Depends how you measure DXC. It's in the top 100 of global IT service providers. Although many of these lists are compiled by media companies sponsored by the companies they are listing and do not publish any criteria by which they are judged. Garner is usually a well respected guage of business effectiveness, efficienty and impact on society, but they dropped DXC out of the qaudrant and into the dog house this year, so little point looking on there any more. Without innovation, DXC is unlikely to go any higher. I mean its not exactly spaceX or alphabet.
I am not sure what the competition is anymore. DXC's skills were inherited from CSC as mainly consulting and then they merged with HPE and their banking skillset, but oddly decided to butcher both in the hope some digital phonix would rise from ashes. Yet, all that rose was smoke and more smoke.
Accenture is double the revenue; Tata is stratospherically higher than DXC (so not even worth considering in the same ball-park). I suppose infosys, cognizant and wipro are close but all seem to be doing much better in terms of growth and offerings despite the economic downturn. Tata morale is only marginally better than DXC's though. So profit isn't everything. Although at DXC, there is no money or morale.
Cognizant is catching up to DXC as is Capgemini and HCL just inching forward. But at least they are moving forward in growth, revenue and (for some) in innovation.
DXC, as we know, continues to slide backwards both in revenue, skills and growth. DXC's lack of direction and clarity as to what their brand represents in the marketplace does not win over new clients and indeed, loses them quite a few more this year. Goodbye legacy customers but hello new clients...there must be some...somewhere? Anyone?

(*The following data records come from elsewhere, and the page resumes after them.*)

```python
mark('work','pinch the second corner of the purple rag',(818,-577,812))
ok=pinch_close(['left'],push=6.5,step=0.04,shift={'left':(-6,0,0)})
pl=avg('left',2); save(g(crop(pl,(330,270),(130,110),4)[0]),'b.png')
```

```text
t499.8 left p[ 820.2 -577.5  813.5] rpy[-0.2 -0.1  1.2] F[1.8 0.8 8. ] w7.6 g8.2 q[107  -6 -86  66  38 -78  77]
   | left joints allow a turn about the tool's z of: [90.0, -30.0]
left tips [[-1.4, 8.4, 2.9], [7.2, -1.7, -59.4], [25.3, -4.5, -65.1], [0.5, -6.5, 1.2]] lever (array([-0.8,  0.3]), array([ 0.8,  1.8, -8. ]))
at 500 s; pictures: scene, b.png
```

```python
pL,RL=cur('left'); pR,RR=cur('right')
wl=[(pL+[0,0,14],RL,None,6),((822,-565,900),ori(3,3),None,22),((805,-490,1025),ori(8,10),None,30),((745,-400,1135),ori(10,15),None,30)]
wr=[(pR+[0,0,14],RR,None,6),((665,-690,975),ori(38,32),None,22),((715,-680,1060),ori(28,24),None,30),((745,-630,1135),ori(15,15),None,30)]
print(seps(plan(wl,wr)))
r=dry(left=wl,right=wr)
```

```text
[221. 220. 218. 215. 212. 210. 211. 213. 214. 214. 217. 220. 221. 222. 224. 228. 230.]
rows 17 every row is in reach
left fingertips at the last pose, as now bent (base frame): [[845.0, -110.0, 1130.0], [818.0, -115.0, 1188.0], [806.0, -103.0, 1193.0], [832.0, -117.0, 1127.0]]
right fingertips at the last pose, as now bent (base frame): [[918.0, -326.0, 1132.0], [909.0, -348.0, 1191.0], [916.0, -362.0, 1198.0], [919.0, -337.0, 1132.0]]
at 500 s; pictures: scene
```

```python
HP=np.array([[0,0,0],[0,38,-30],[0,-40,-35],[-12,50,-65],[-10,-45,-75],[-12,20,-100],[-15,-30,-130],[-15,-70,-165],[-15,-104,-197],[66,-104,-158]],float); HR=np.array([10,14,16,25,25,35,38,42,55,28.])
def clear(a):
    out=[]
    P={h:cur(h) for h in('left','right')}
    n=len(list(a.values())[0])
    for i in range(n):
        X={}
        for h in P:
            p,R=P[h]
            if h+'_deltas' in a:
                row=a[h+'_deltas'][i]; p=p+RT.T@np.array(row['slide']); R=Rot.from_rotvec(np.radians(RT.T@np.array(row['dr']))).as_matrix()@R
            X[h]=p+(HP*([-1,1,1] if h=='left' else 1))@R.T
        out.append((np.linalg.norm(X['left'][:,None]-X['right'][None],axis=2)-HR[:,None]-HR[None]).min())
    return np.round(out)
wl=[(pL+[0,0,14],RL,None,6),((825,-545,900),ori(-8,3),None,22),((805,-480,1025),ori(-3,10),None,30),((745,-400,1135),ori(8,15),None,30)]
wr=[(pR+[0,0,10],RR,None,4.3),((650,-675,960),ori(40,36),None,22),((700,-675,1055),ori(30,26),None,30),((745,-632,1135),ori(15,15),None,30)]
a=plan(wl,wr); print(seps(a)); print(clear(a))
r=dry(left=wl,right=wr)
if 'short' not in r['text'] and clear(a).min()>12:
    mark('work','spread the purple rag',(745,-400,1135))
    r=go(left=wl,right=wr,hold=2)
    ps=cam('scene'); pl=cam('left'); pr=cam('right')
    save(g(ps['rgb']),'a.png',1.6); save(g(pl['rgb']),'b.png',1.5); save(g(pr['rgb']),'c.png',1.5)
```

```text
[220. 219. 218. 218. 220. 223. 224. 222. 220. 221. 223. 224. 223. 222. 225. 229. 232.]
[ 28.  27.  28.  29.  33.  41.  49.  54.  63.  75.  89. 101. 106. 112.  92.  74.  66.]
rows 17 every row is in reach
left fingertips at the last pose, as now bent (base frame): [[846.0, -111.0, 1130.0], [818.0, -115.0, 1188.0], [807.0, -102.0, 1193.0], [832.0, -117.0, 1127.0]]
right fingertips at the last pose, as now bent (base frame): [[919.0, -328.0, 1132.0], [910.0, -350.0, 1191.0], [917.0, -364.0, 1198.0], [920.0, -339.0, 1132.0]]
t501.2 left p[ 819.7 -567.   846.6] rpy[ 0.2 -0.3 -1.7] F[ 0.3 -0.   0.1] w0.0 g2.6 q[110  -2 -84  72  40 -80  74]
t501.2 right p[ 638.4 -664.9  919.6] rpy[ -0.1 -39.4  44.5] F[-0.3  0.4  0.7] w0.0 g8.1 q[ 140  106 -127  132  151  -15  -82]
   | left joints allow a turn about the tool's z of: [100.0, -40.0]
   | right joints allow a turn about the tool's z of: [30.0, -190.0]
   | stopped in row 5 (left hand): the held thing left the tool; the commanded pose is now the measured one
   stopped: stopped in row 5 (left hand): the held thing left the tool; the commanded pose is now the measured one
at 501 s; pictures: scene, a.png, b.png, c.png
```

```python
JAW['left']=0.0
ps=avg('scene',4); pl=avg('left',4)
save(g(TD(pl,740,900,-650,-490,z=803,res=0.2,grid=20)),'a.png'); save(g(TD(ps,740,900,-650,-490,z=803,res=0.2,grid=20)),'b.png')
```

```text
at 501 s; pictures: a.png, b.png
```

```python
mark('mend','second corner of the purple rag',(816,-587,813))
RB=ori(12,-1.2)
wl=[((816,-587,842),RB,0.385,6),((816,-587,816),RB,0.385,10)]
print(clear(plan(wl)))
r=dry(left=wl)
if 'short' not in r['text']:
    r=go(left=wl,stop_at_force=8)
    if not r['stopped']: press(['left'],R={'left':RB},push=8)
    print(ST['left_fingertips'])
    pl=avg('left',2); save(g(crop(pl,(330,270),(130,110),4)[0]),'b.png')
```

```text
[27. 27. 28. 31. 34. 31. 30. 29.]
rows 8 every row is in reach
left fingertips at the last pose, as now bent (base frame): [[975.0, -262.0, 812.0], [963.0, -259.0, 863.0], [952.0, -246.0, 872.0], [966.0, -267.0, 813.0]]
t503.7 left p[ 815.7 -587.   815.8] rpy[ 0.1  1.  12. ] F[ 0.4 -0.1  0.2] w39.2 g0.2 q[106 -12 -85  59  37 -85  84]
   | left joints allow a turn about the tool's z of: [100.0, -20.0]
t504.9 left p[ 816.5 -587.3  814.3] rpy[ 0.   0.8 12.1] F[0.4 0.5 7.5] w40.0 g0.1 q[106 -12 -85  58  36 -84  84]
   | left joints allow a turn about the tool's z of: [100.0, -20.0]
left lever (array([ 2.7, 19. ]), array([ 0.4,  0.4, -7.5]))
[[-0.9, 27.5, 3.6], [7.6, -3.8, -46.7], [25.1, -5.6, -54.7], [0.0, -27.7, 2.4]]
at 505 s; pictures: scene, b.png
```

DXC has suffered its fair share of bad operating model implementations - due to poor consultancy advice and unwillingness to listen to its own people. The curn of leadership has strangled any innovation or momentum. The lack of a digital skillset continues and the end-to-end operation continues to operate to the chaos theory methodology. The direction and a cultural understanding of what the brand represents is now buried and the future looks decidedly bleak for DXC. Whilst it can continue to offset the inevitable demise with more acquisitions, its not gaining any ground on its competition or the shrinking market that the others have left it. Indeed, its losing bids proving that size and money mean diddly squat if you can't deliver.
The shambolic, pathetic enterprise will no doubt creak along dredging its way through its own muddy quaqmire for another 18 months, assuming the leader doesn't retire, to continue to execute on its strategy (less anyone knows what that is, other that continued cost cutting) and continue to lose labour, facilities and clients.